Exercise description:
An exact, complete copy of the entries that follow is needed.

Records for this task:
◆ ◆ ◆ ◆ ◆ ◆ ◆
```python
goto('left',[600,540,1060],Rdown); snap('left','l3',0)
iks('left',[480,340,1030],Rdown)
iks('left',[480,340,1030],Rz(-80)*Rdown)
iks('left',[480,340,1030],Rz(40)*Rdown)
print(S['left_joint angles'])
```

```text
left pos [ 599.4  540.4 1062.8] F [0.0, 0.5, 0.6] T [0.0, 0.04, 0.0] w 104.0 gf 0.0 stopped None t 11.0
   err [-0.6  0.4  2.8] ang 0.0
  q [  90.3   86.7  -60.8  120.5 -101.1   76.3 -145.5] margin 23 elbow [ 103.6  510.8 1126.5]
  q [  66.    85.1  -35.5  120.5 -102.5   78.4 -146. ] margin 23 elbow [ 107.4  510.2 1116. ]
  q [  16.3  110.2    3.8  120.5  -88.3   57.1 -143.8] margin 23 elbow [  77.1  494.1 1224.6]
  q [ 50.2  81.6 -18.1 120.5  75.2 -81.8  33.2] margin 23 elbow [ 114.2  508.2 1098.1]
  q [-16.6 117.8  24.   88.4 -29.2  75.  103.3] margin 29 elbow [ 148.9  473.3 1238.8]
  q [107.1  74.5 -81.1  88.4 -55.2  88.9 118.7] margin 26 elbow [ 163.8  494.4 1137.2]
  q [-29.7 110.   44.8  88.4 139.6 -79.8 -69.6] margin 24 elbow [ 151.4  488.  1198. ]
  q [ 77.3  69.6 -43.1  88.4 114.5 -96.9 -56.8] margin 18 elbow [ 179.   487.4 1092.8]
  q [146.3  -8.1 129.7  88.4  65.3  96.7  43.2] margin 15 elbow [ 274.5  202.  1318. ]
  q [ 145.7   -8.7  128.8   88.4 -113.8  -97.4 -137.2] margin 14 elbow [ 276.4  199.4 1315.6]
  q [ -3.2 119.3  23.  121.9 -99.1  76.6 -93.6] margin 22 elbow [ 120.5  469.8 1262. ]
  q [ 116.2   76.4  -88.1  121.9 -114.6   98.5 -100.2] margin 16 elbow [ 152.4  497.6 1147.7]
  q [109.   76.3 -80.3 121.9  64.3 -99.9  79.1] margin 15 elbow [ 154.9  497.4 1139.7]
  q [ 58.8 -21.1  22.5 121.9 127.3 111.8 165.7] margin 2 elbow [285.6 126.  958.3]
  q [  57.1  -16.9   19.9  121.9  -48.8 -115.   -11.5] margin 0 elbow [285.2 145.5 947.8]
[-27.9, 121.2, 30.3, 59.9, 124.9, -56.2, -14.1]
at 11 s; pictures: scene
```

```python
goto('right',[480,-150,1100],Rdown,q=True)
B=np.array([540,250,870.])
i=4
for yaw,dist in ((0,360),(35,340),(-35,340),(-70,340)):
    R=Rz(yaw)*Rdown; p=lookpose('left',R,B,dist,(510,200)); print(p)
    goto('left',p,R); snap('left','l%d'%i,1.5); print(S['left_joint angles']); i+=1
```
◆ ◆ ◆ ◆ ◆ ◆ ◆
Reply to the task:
```python
goto('left',[600,540,1060],Rdown); snap('left','l3',0)
iks('left',[480,340,1030],Rdown)
iks('left',[480,340,1030],Rz(-80)*Rdown)
iks('left',[480,340,1030],Rz(40)*Rdown)
print(S['left_joint angles'])
```

```text
left pos [ 599.4  540.4 1062.8] F [0.0, 0.5, 0.6] T [0.0, 0.04, 0.0] w 104.0 gf 0.0 stopped None t 11.0
   err [-0.6  0.4  2.8] ang 0.0
  q [  90.3   86.7  -60.8  120.5 -101.1   76.3 -145.5] margin 23 elbow [ 103.6  510.8 1126.5]
  q [  66.    85.1  -35.5  120.5 -102.5   78.4 -146. ] margin 23 elbow [ 107.4  510.2 1116. ]
  q [  16.3  110.2    3.8  120.5  -88.3   57.1 -143.8] margin 23 elbow [  77.1  494.1 1224.6]
  q [ 50.2  81.6 -18.1 120.5  75.2 -81.8  33.2] margin 23 elbow [ 114.2  508.2 1098.1]
  q [-16.6 117.8  24.   88.4 -29.2  75.  103.3] margin 29 elbow [ 148.9  473.3 1238.8]
  q [107.1  74.5 -81.1  88.4 -55.2  88.9 118.7] margin 26 elbow [ 163.8  494.4 1137.2]
  q [-29.7 110.   44.8  88.4 139.6 -79.8 -69.6] margin 24 elbow [ 151.4  488.  1198. ]
  q [ 77.3  69.6 -43.1  88.4 114.5 -96.9 -56.8] margin 18 elbow [ 179.   487.4 1092.8]
  q [146.3  -8.1 129.7  88.4  65.3  96.7  43.2] margin 15 elbow [ 274.5  202.  1318. ]
  q [ 145.7   -8.7  128.8   88.4 -113.8  -97.4 -137.2] margin 14 elbow [ 276.4  199.4 1315.6]
  q [ -3.2 119.3  23.  121.9 -99.1  76.6 -93.6] margin 22 elbow [ 120.5  469.8 1262. ]
  q [ 116.2   76.4  -88.1  121.9 -114.6   98.5 -100.2] margin 16 elbow [ 152.4  497.6 1147.7]
  q [109.   76.3 -80.3 121.9  64.3 -99.9  79.1] margin 15 elbow [ 154.9  497.4 1139.7]
  q [ 58.8 -21.1  22.5 121.9 127.3 111.8 165.7] margin 2 elbow [285.6 126.  958.3]
  q [  57.1  -16.9   19.9  121.9  -48.8 -115.   -11.5] margin 0 elbow [285.2 145.5 947.8]
[-27.9, 121.2, 30.3, 59.9, 124.9, -56.2, -14.1]
at 11 s; pictures: scene
```

```python
goto('right',[480,-150,1100],Rdown,q=True)
B=np.array([540,250,870.])
i=4
for yaw,dist in ((0,360),(35,340),(-35,340),(-70,340)):
    R=Rz(yaw)*Rdown; p=lookpose('left',R,B,dist,(510,200)); print(p)
    goto('left',p,R); snap('left','l%d'%i,1.5); print(S['left_joint angles']); i+=1
```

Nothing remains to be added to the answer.